You can use any greens you like to make this soup.
- 3 tablespoons extra-virgin olive oil
- 3/4 pound Italian sausage – casings removed
- 3/4 pound white potatoes – sliced 1/4 inch thick
- 1 small onion, thinly sliced
- 3 garlic cloves – thinly sliced
- 1 lb braising greens (a mix of several kinds of greens, such as kale, collard greens, chard, & spinach, or our mixed braising greens), stemmed and coarsely chopped
- Salt & Freshly ground pepper
- One 28-ounce can whole tomatoes, crushed, or 2-3 medium sauce tomatoes
- 6 cups chicken stock or low-sodium broth
- 2 basil sprigs – plus chopped basil, for garnish
In a large pot, heat 1 tablespoon of the olive oil. Add the sausage and cook over moderately high heat, breaking up the clumps, until browned, 5 to 7 minutes. Transfer the sausage to a paper towel-lined plate.

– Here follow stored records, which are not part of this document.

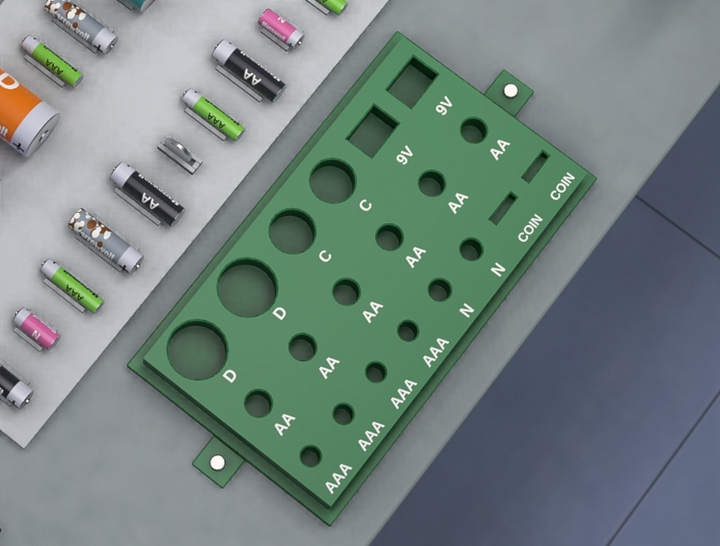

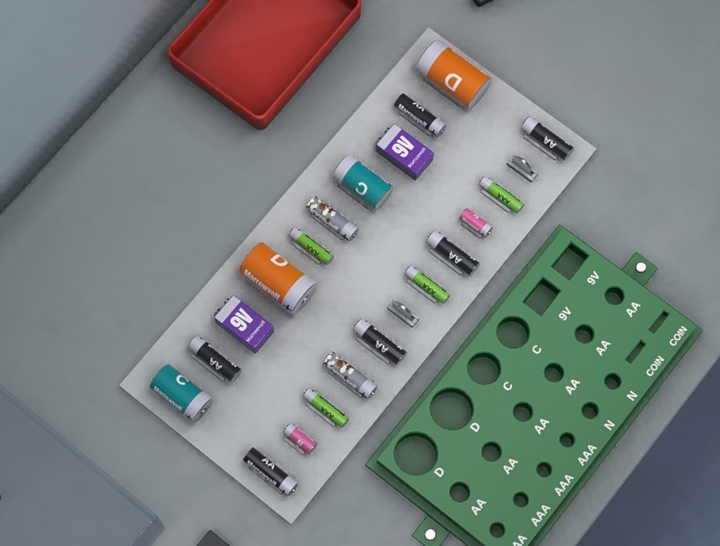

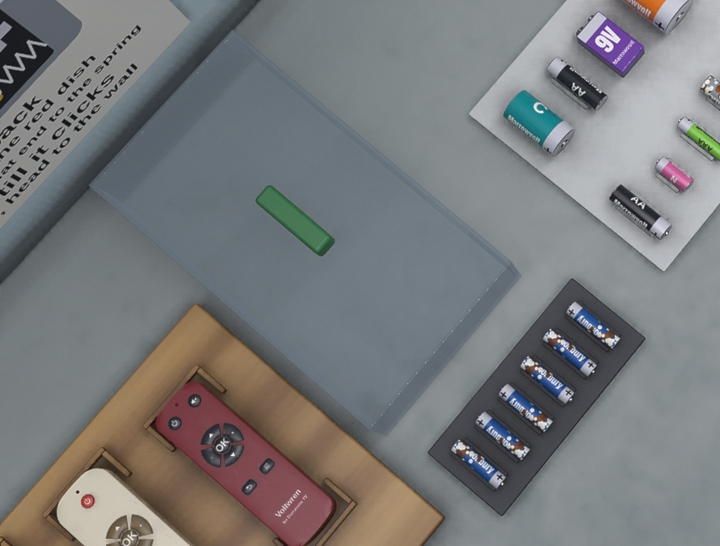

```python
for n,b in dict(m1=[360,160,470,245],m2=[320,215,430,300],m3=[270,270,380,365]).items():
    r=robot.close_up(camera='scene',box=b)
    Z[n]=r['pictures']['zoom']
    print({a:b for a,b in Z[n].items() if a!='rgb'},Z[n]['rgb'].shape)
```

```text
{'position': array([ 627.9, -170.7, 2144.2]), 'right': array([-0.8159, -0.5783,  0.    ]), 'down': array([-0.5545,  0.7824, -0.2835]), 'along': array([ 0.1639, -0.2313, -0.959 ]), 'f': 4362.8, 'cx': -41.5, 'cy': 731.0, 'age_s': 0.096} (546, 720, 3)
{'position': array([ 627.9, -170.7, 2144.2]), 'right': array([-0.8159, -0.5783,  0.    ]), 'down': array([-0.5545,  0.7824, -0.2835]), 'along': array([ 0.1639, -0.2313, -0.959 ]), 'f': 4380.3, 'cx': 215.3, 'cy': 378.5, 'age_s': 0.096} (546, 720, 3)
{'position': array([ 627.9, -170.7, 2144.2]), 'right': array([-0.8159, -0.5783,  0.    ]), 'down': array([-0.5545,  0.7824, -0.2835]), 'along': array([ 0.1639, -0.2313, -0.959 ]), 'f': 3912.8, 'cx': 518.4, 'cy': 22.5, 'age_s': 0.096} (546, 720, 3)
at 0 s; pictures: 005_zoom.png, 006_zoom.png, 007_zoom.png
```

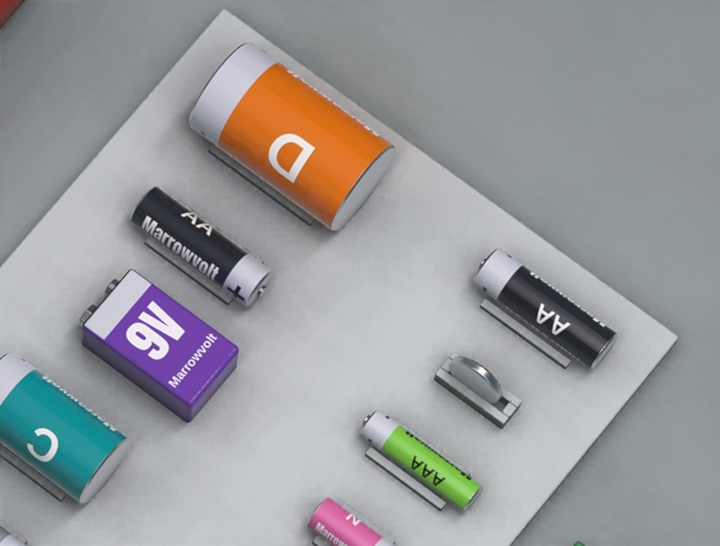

Add the remaining 2 tablespoons of olive oil to the pot along with the potatoes, onion and garlic. Cook over moderate heat, stirring, until the onion is softened, about 3 minutes. Add the spinach, kale, or whatever greens you’re using. Season with salt and pepper and cook, stirring, until wilted. Add the tomatoes and their juices, breaking them up with a wooden spoon. Add the broth and the basil sprigs and bring to a boil. Partially cover and simmer until the greens and potatoes are tender and the soup is thickened, about 25 minutes.
Discard the basil sprigs. Stir in the sausage and season with salt and pepper. Ladle the soup into bowls, garnish with chopped basil and serve.